Floodwater, Footprints, and Murder: A Small-Town Mystery book cover

About Floodwater, Footprints, and Murder: A Small-Town Mystery

In Ashford Springs, the rain doesn’t stop. It turns sidewalks into streams, the riverwalk into a threat, and the resort’s wellness glow into a damp, nervous performance. Cureleaf Books & Tea becomes a refuge, which means Ivy Sloane hears everything.

Fear makes people talk. So does the smell of hot tea and warm pastries when the town feels like it’s sliding downhill. When the river finally overflows, the flood doesn’t just damage property.

It exposes history. As the water pulls back, it reveals a long-sealed access point near the bathhouse annex, a door that should have stayed hidden if certain people had their way. Not long after, a local artisan is found dead, and the town tries to package it as storm tragedy.

Accident. Bad luck. No need to ask questions.

But Ivy sees what the official story wants her to ignore: muddy footprints that look deliberate, not random.
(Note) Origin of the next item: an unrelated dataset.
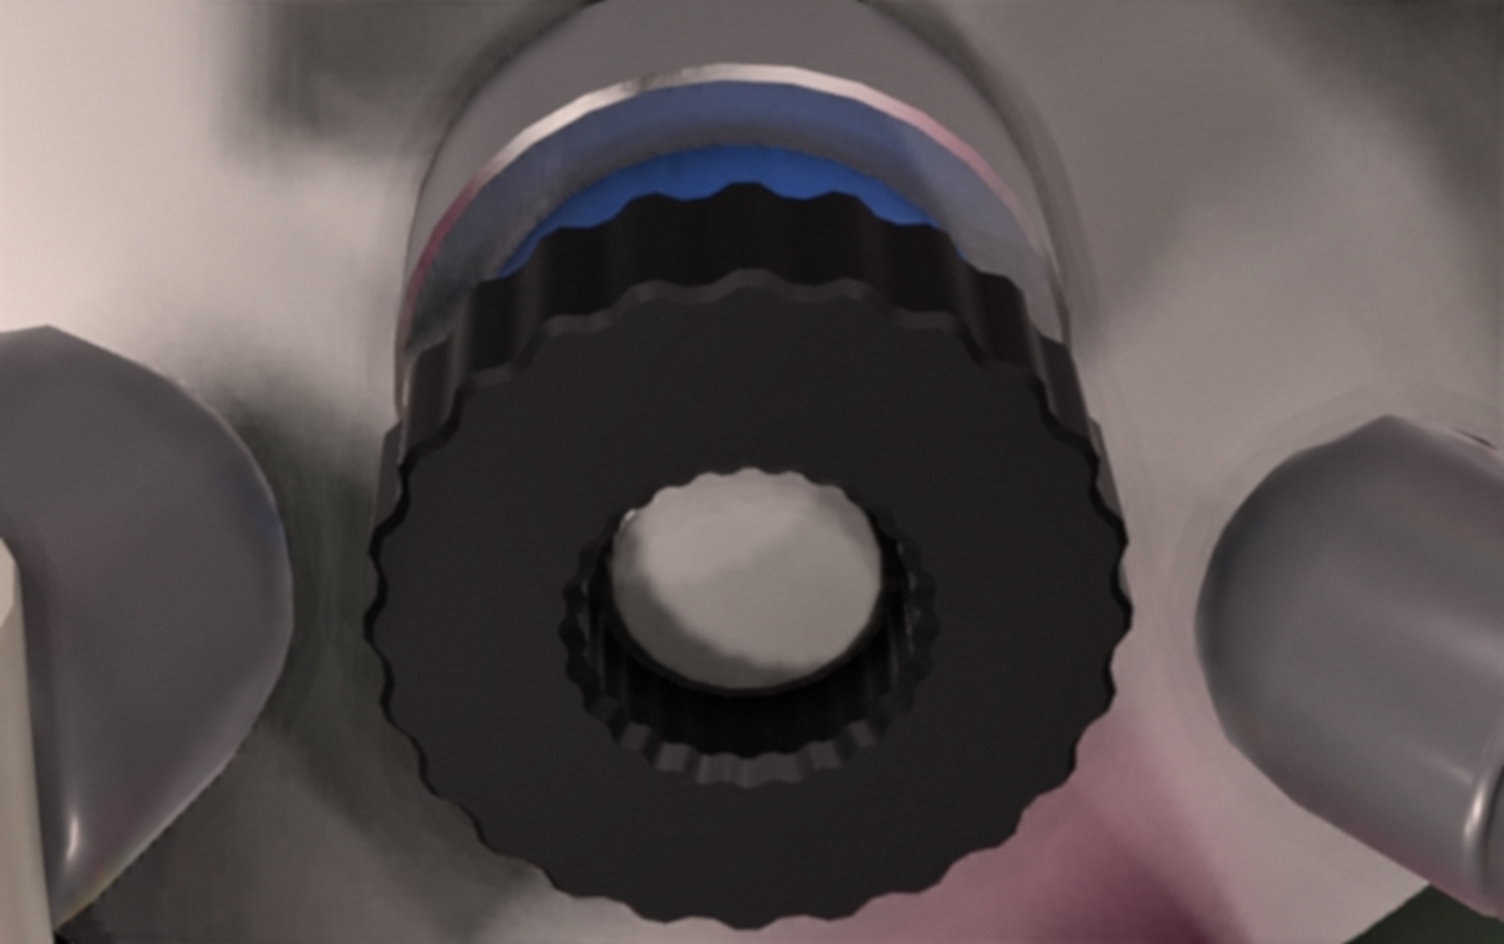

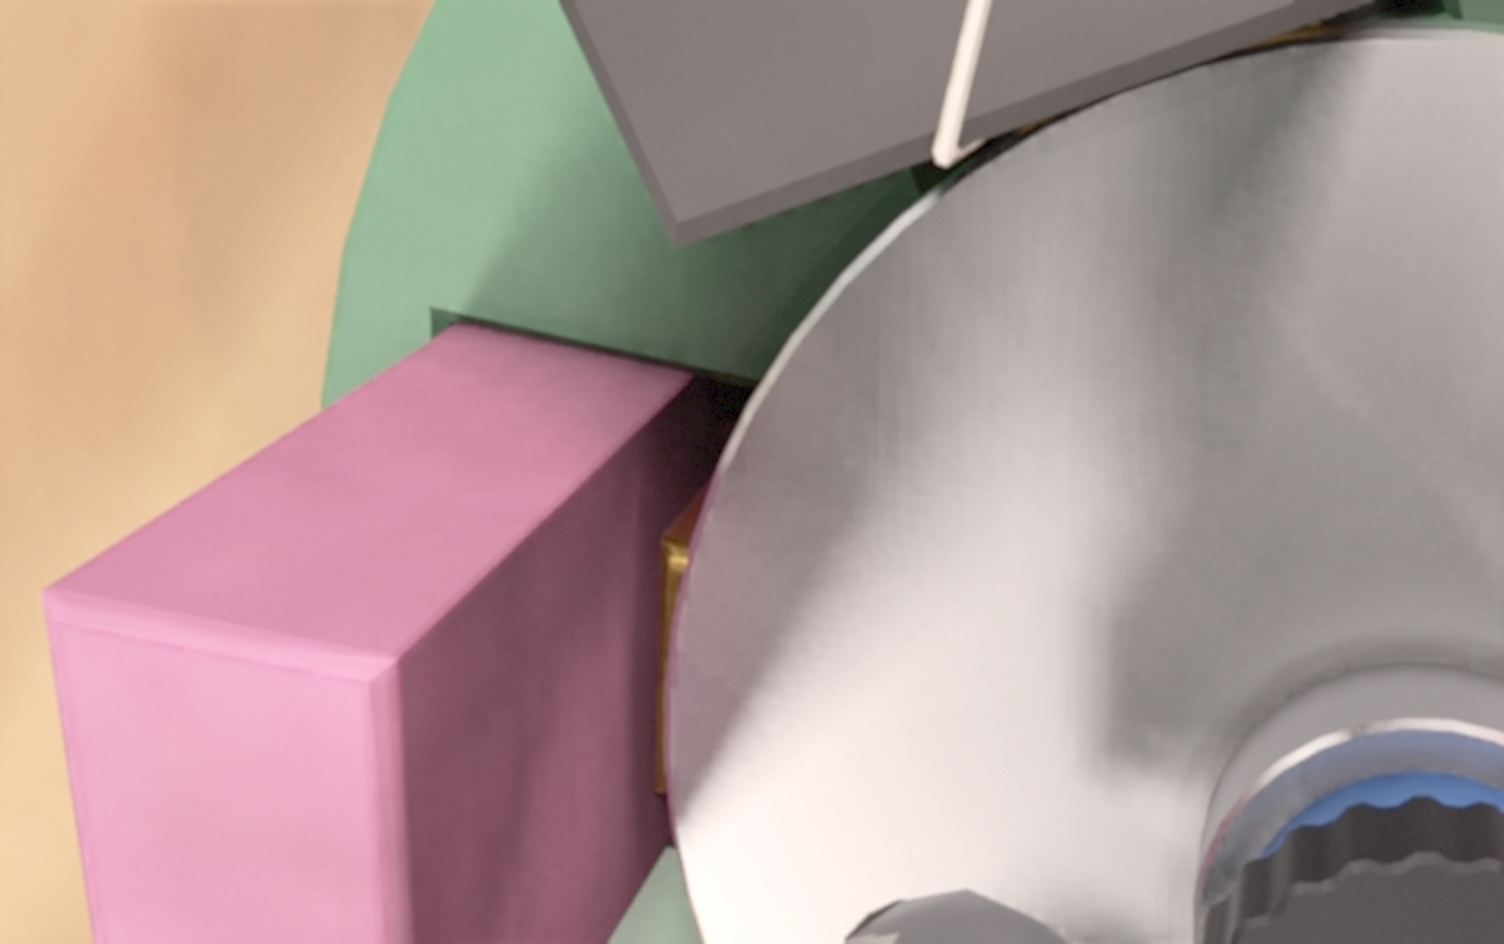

A timeline that doesn’t match. A “cleanup” that happens too fast.

Marlow, Ivy’s retired scent-detection basset hound, becomes more than a cozy mascot when he tracks where the floodwater ends and human intent begins. The Book Cure Society digs in. Mae finds altered records and gaps where the paper trail should be.

Keisha breaks down the injury logic in plain terms that cut through wishful thinking. Cora hears who’s paying contractors to move quickly and quietly. Deputy Nolan Price tries to help, but pressure from above turns every step into a balancing act.

As Ivy follows the footprints, she uncovers a motive bigger than one death: long-running theft disguised as redevelopment, property manipulation hidden behind “community benefit,” and a power structure that treats the town’s history like something to be bought, scrubbed, and rewritten.